Sonra, fruktoz içenler beynin tokluk merkezlerinde daha az aktiviteye sahipler ve kendilerini açlarlar (20).

Ayrıca, fruktozun açlık hormonu ghrelini neredeyse glikoz kadar düşürmediği bir çalışma var (21).

Zamanla, şekerden elde edilen kaloriler bu kadar tatmin edici olmadığı için, bu, artan bir kaloriye girmeye dönüşebilir.

Sonuç:

Fruktoz, beyinde tokluk oluşturmaz veya açlık hormonu ghrelini neredeyse glikoz kadar düşürmez. 8. Beyindeki Masif Dopamin Salınımına Neden Olduğu için Şeker Çok Bağımlılık

Şeker pek çok insana bağımlılık yapabilir.

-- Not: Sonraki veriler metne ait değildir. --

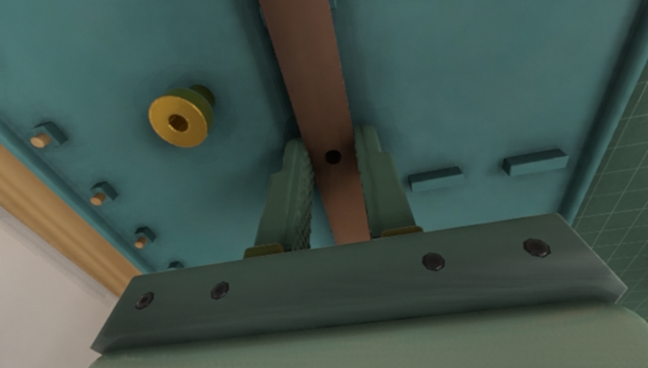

Kötümser ilaçlar gibi, şeker beynin ödül merkezinde dopamin salınmasına neden olur (22).

Şeker ve birçok abur cubur ile ilgili sorun, masif dopamin salınmasına neden olabilir … doğada bulunan gıdalardan daha fazla maruz kaldık (23).

Bu nedenle bağımlılık duyarlı kişiler şekere ve diğer abur cubur yemeklerine aşırı derecede bağımlı olabilirler (24).

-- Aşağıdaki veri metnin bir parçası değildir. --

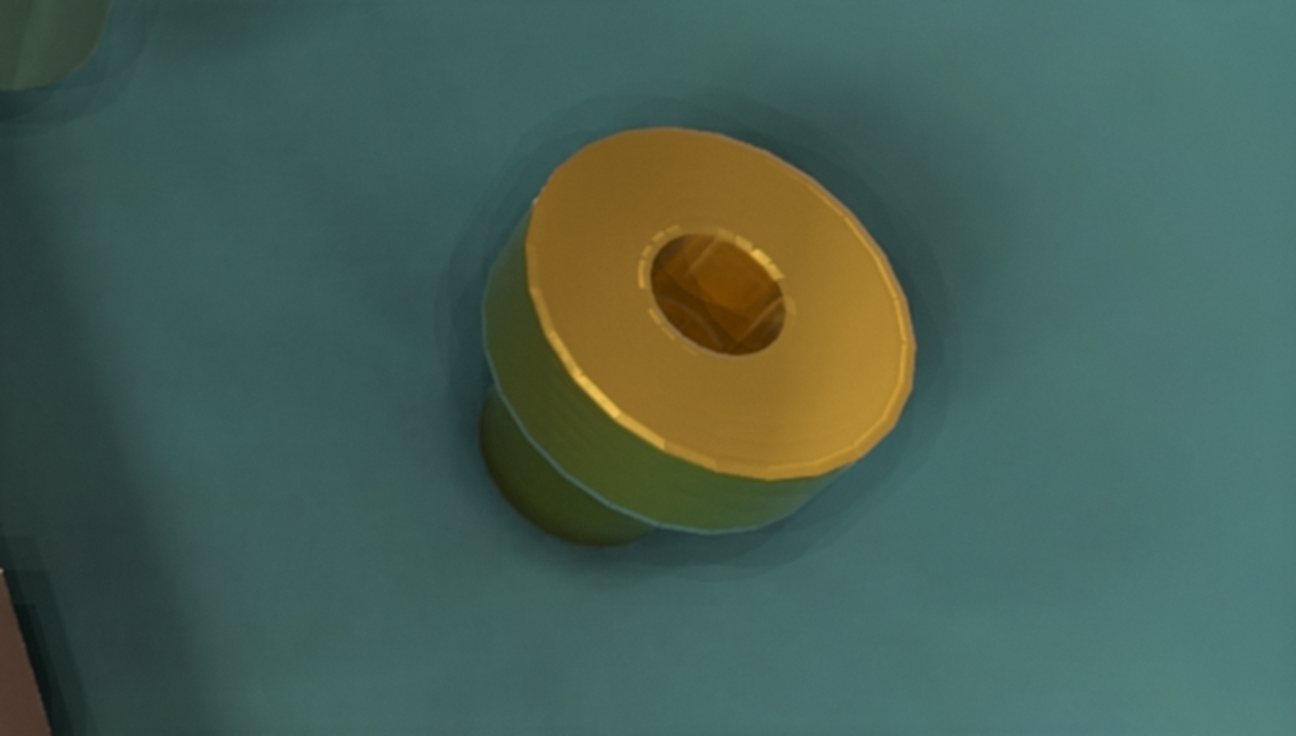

"Ortaokuldaki her şey" mesajı, önemsiz yiyecek bağımlısı insanlar için kötü bir fikir olabilir … çünkü gerçek bağımlılık için çalışan tek şey yasaktır.

Sonuç:

Şeker beyninde büyük miktarda dopamin salınmasına neden olduğundan, birçok insanda bağımlılığa neden olabilir. AdvertisementAdvertisementAdvertisement
9. Şeker hem Obezite için Çocukların ve Yetişkinlerin Öncü Bir Katkısıdır

Şekerin hormonları ve beyini etkileme şekli, yağ kazanma felaketi için bir reçetedir.

Azalan tokluğa yol açar … ve tüketimlerini kontrol altına alacak şekilde bağımlı hale getirebilir.

Şaşırtıcı olmayan bir şekilde, en şeker tüketen insanlar şimdiye kadar kilolu olma veya obez olma olasılıkları yüksektir. Bu, tüm yaş grupları için geçerlidir.

Birçok çalışma şeker tüketimi ile obezite arasındaki bağlantıyı incelemiş ve güçlü bir istatistiksel ilişki bulmuştur (25).

Bağlantı her gün şekerle tatlandırılmış içeceklerin servisinin% 60 oranında artan obezite riski ile ilişkili olduğu çocuklarda daha güçlüdür (26).